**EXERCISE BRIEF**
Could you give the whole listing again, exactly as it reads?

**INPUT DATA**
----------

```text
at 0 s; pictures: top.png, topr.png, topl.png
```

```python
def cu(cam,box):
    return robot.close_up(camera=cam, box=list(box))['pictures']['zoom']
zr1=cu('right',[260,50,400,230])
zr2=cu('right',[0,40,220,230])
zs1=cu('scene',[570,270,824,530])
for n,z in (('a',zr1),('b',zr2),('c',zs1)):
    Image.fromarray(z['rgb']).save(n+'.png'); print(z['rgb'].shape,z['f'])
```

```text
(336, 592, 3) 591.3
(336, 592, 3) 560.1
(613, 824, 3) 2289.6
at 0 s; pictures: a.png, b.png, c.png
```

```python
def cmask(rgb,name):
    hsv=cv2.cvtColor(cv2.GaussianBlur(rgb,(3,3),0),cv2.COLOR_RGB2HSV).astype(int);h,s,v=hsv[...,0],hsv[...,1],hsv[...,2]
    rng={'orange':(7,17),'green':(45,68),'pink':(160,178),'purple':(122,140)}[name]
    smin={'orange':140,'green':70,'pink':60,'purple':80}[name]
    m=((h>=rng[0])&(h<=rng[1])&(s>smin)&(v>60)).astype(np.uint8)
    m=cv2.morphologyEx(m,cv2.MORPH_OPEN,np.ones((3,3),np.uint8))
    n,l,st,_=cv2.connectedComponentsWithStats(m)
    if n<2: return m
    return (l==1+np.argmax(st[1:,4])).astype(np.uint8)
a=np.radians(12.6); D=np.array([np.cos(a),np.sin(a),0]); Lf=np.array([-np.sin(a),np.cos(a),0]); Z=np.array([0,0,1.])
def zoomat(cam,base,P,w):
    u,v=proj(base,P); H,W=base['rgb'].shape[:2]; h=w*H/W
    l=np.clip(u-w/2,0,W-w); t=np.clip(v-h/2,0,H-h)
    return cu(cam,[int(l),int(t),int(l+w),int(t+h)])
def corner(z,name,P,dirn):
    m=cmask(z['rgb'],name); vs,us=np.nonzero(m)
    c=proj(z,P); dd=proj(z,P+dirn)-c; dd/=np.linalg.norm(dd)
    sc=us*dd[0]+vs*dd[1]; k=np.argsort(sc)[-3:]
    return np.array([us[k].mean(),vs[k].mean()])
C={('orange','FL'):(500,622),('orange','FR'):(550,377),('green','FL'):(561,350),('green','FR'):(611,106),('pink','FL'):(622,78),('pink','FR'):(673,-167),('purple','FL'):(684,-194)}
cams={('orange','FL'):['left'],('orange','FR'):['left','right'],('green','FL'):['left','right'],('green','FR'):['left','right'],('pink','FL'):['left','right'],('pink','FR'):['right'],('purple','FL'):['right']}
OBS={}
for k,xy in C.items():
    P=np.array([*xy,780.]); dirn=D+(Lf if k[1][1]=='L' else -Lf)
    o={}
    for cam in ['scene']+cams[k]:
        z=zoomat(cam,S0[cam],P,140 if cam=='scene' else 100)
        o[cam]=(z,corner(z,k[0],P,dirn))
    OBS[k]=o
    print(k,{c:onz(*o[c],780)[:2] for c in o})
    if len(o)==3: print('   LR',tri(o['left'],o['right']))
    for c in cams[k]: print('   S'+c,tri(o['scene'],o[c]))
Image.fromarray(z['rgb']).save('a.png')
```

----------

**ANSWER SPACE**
```text
at 0 s; pictures: top.png, topr.png, topl.png
```

```python
def cu(cam,box):
    return robot.close_up(camera=cam, box=list(box))['pictures']['zoom']
zr1=cu('right',[260,50,400,230])
zr2=cu('right',[0,40,220,230])
zs1=cu('scene',[570,270,824,530])
for n,z in (('a',zr1),('b',zr2),('c',zs1)):
    Image.fromarray(z['rgb']).save(n+'.png'); print(z['rgb'].shape,z['f'])
```

```text
(336, 592, 3) 591.3
(336, 592, 3) 560.1
(613, 824, 3) 2289.6
at 0 s; pictures: a.png, b.png, c.png
```

```python
def cmask(rgb,name):
    hsv=cv2.cvtColor(cv2.GaussianBlur(rgb,(3,3),0),cv2.COLOR_RGB2HSV).astype(int);h,s,v=hsv[...,0],hsv[...,1],hsv[...,2]
    rng={'orange':(7,17),'green':(45,68),'pink':(160,178),'purple':(122,140)}[name]
    smin={'orange':140,'green':70,'pink':60,'purple':80}[name]
    m=((h>=rng[0])&(h<=rng[1])&(s>smin)&(v>60)).astype(np.uint8)
    m=cv2.morphologyEx(m,cv2.MORPH_OPEN,np.ones((3,3),np.uint8))
    n,l,st,_=cv2.connectedComponentsWithStats(m)
    if n<2: return m
    return (l==1+np.argmax(st[1:,4])).astype(np.uint8)
a=np.radians(12.6); D=np.array([np.cos(a),np.sin(a),0]); Lf=np.array([-np.sin(a),np.cos(a),0]); Z=np.array([0,0,1.])
def zoomat(cam,base,P,w):
    u,v=proj(base,P); H,W=base['rgb'].shape[:2]; h=w*H/W
    l=np.clip(u-w/2,0,W-w); t=np.clip(v-h/2,0,H-h)
    return cu(cam,[int(l),int(t),int(l+w),int(t+h)])
def corner(z,name,P,dirn):
    m=cmask(z['rgb'],name); vs,us=np.nonzero(m)
    c=proj(z,P); dd=proj(z,P+dirn)-c; dd/=np.linalg.norm(dd)
    sc=us*dd[0]+vs*dd[1]; k=np.argsort(sc)[-3:]
    return np.array([us[k].mean(),vs[k].mean()])
C={('orange','FL'):(500,622),('orange','FR'):(550,377),('green','FL'):(561,350),('green','FR'):(611,106),('pink','FL'):(622,78),('pink','FR'):(673,-167),('purple','FL'):(684,-194)}
cams={('orange','FL'):['left'],('orange','FR'):['left','right'],('green','FL'):['left','right'],('green','FR'):['left','right'],('pink','FL'):['left','right'],('pink','FR'):['right'],('purple','FL'):['right']}
OBS={}
for k,xy in C.items():
    P=np.array([*xy,780.]); dirn=D+(Lf if k[1][1]=='L' else -Lf)
    o={}
    for cam in ['scene']+cams[k]:
        z=zoomat(cam,S0[cam],P,140 if cam=='scene' else 100)
        o[cam]=(z,corner(z,k[0],P,dirn))
    OBS[k]=o
    print(k,{c:onz(*o[c],780)[:2] for c in o})
    if len(o)==3: print('   LR',tri(o['left'],o['right']))
    for c in cams[k]: print('   S'+c,tri(o['scene'],o[c]))
Image.fromarray(z['rgb']).save('a.png')
```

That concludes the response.